IIJmioは回線数増、端末も選択肢拡充を検討
モバイル・IoT事業全体での売り上げは144億7000万円。このうち個人向けMVNOサービス「IIJmio」は66億7000万円を売り上げ、前年同期比9.1%増だった。
IIJmioの回線数は145万3000回線で、前四半期から2万3000回線ほど増加した。ギガプランの内訳は、月間データ通信容量が5GBの「5ギガプラン」が43%と最も多く、次いで「2ギガプラン」が27%、10ギガプランが12%と続いた。
昨今、著しく上昇する傾向にあるスマートフォンの端末価格については、旧機種へのニーズが高まりつつあるとして、中古や新古端末などを求めるユーザーに応えるべく端末の選択肢を拡充していく考えが示された。
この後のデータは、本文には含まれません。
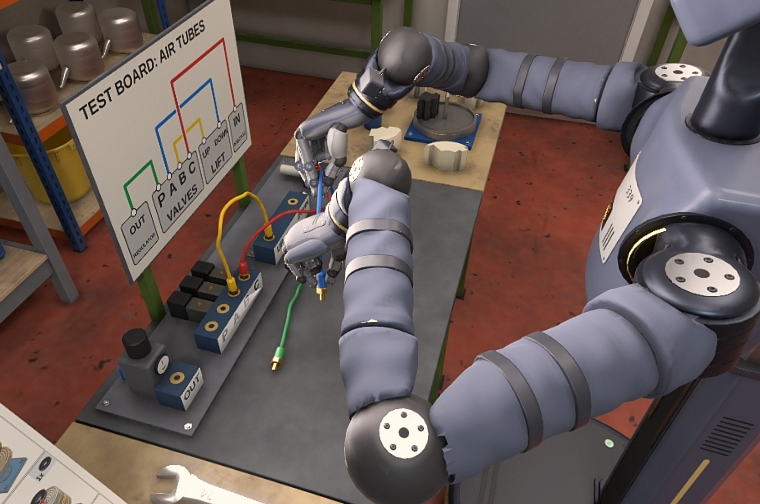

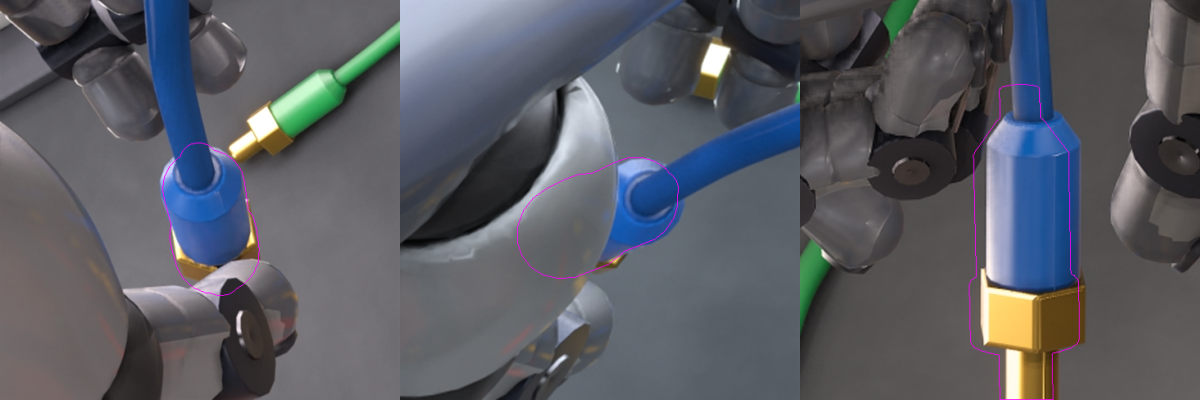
6月末にNTTドコモは「JALモバイル powered by ahamo」の提供を開始した。IIJでは先んじて「JALモバイル powered by IIJ」をMVNEとして提供しており、ユーザー層のバッティングも考えられるが、今のところ大きな影響はないという。谷脇社長は「JALモバイル自体に注目が集まったことで裾野が広がる」と認識を示した。
MVNE顧客数は前四半期から1社減少したが、回線数として前四半期の136万6000回線から140万2000回線に増加した。法人向けのモバイル事業は、訪日外国人向け事業を展開する特定顧客の解約影響により回線数こそ前四半期比で減少したものの、IoTデバイス関連の接続需要が極めて旺盛に継続しており、売上高は46億2000万円(15.1%増)と好調に推移した。
SI事業が全体の業績をけん引
業績全体はSI(システムインテグレーション)事業がけん引した。売上高は前年同期比51.2%増の507億4000万円。システム引き渡し時の一時売り上げである構築が241億9000万円で前年同期比106.9%増と大幅に伸長した。
特に大型の案件が2件重なったことが大きいが、それを除いても構築による売り上げは前年同期比41.5%増と着実に成長しており、市場の強いIT投資需要が業績に大きく貢献した。ほかに高度化するサイバー攻撃への懸念から企業のセキュリティ対策需要が高まっており、セキュリティサービス売上は107億5000万円を売り上げた。
2026年度は、IIJにとって現中期経営計画の最終年度であり、次期中期経営計画は2027年5月に公表する予定で現在策定中という。
大きな方向性は維持しており、ネットワークサービスとシステムインテグレーションをかけ合わせたビジネスを引き続き強化。今年度第4四半期(4Q26)に投入する次期主力「統合セキュリティサービス」や今年度中に稼働する「白井データセンター3期棟」などのインフラ拡張を進めるほか、2030年3月末までに全社業務の約3割のAI化をターゲットとする「AI事業戦略」の推進により、提供価値のさらなる向上と業務効率化を徹底する。